Published on 04-15-2015


"anon113383" has authored 14 other posts.

I’ve been on a self-constructed formula for one month now. I’m at a point where I would appreciate some guidance in regards to recent changes in my health. Here’s some back-story:

For three years going, I have had regular liver-spleen disharmony (wood invading earth) with marked spleen deficiency and liver stagnation. For quite some time I’ve had diarrhea, fatigue, weight loss, and many other bowel issues (leaky gut). I have from time to time moderate blood deficiency, with simultaneous heat and cold. My liver has a history of assailing the heart spirit (I’ve had some pretty scary cardiac issues in the past, but have since calmed down significantly). My disease is long past the invasion and assimilation phase; it’s developed into a knotty, repurcussive, stubborn condition–an Yin fire scenario.

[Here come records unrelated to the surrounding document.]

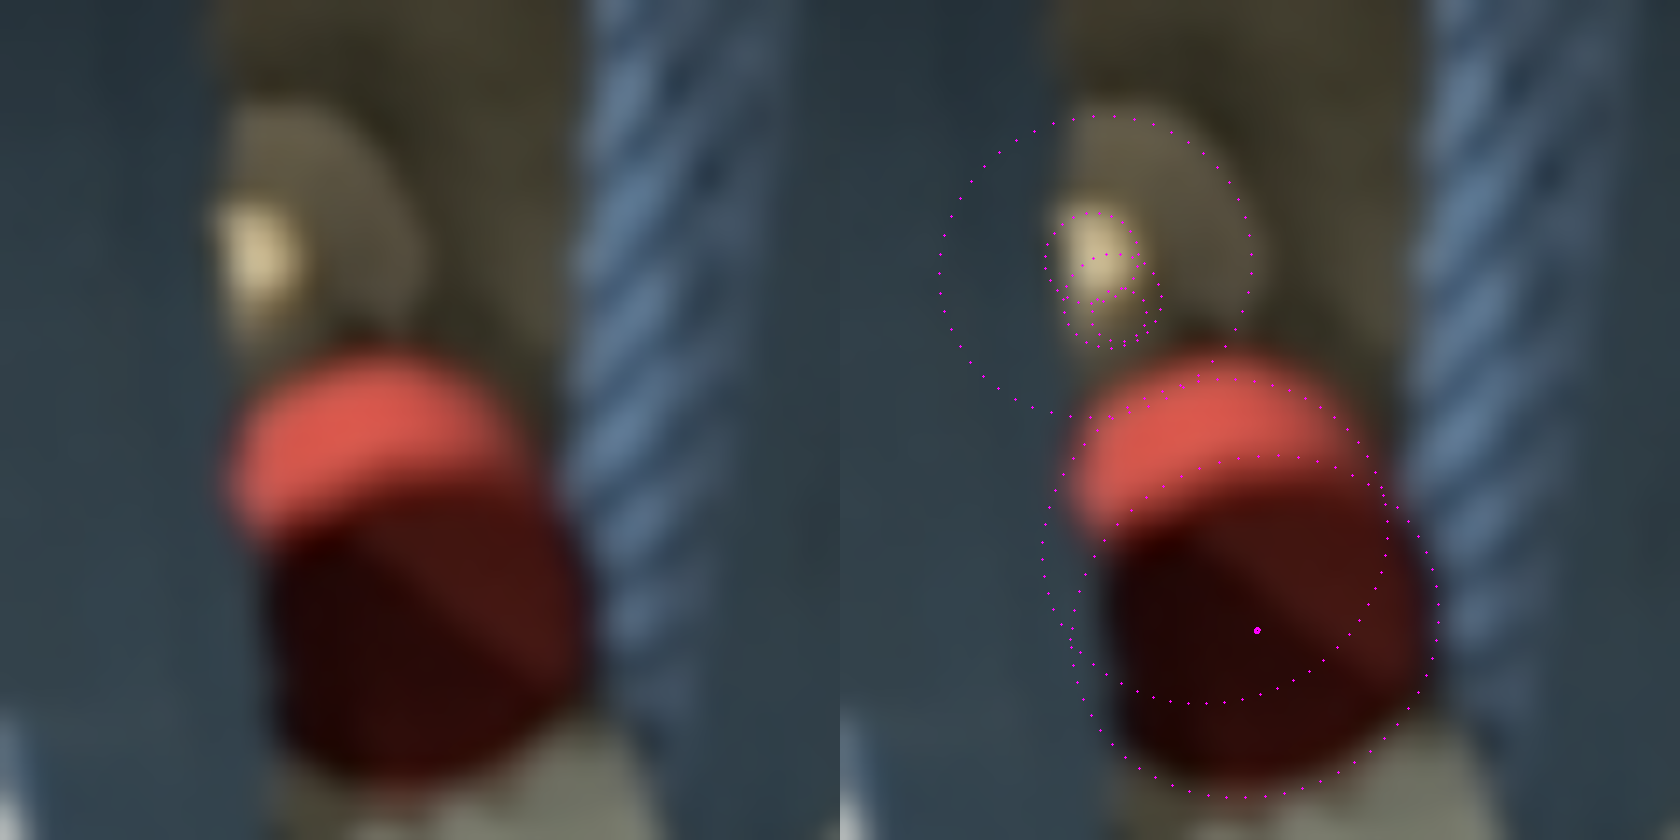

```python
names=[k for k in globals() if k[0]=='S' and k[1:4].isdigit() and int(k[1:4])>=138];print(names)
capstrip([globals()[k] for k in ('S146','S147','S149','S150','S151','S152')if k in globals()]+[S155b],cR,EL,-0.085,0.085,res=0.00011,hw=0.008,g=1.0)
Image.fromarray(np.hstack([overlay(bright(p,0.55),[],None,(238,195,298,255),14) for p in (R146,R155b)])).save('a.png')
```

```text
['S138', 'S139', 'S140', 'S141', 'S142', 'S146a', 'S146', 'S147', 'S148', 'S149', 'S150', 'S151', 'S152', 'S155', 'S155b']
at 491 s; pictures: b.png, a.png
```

I’ve experienced a huge variety of ailments and symptoms since autoimmune onset. For the sake of efficiency I’ll mention the symptoms experienced in relation to certain time periods, mentioned later (scroll down).

I’m on a strict diet regimen of only select vegetables, fruits, cooking oils, meats, fish, and fermented products. I eat absolutely no processed foods, grains (including rice), or added sugars (beyond field honey). I cook every meal, peel the skin of every fruit and vegetable, eat only grass-fed meats, and organic produce. I ferment my own coconut water kefir, yogurt, and sauerkraut. I’m basically a homesteader! I’ve been eating this way for almost a year, but still have regular gut issues–mainly bloating (inflammation) and lots of foul-smelling gas. My dysbiosis is a serious issue, and this formula was planned to tackle this head-on.

One month ago I began a self-constructed decoction targeted to (1) supplement and boost the spleen, clear heat and drain fire–downbear turbid; upbear clear; (2) release exterior (anti-Gu: I have moderate-severe tested and diagnosed gut dysbiosis–I can provide these results on request if need be), dredge the liver; (3) dry dampness, resolve phlegm; (4) rectify the qi (primarily yang), counter ascending yang (assailing my lungs–I have thyroid disease so this entails a lot of inflammation, constriction, moodiness, heat, neurological dysfunction), nourish blood, warm the center, and calm the shen (anxiety)–respectively. The following prescription did the trick, with items that varied often indicated with a ** (for the first 3 weeks, keep in mind this has varied slightly over this period from day-to-day and I’ve kept records of these variations and my symptoms):

Tier ONE (supplement spleen, clear heat, etc.):

Bai Zhu (Chao) 9 g
Yi YI Ren 12 g
Dang Shen 12 g
Jiang Huang 9 g
Huang Qin 6 g**
Mu Xiang 3 g**
Gan Cao (Zhi) 3 g

Tier TWO (release exterior–kill Gu, dredge liver):

Chai Hu 9 g
Bai Shao 9 g**
Ge Gen 6 g**
Qing Hao 6 g
Fei Zi 9 g**
Wu Mei 9 g
Shi Jun Zi 12 g
Bing Lang 12 g
Huang Lian 9 g
Zi Su Ye 9 g
Niu Zhi (You) 9 drops
Olive Leaf Extract 1 cap

Tier THREE (dry dampness, resolve phlegm):

Zhi Shi 9 g**
Chen Pi 9 g**
Cang Zhu 4.5 g**

Tier FOUR (everything else):

Gan Jiang 6 g**
Ding Xiang 3 g
Bo He 3 g

(On a few occasions I used Ban Xia, Da Huang, and Mu Xiang circumstantially).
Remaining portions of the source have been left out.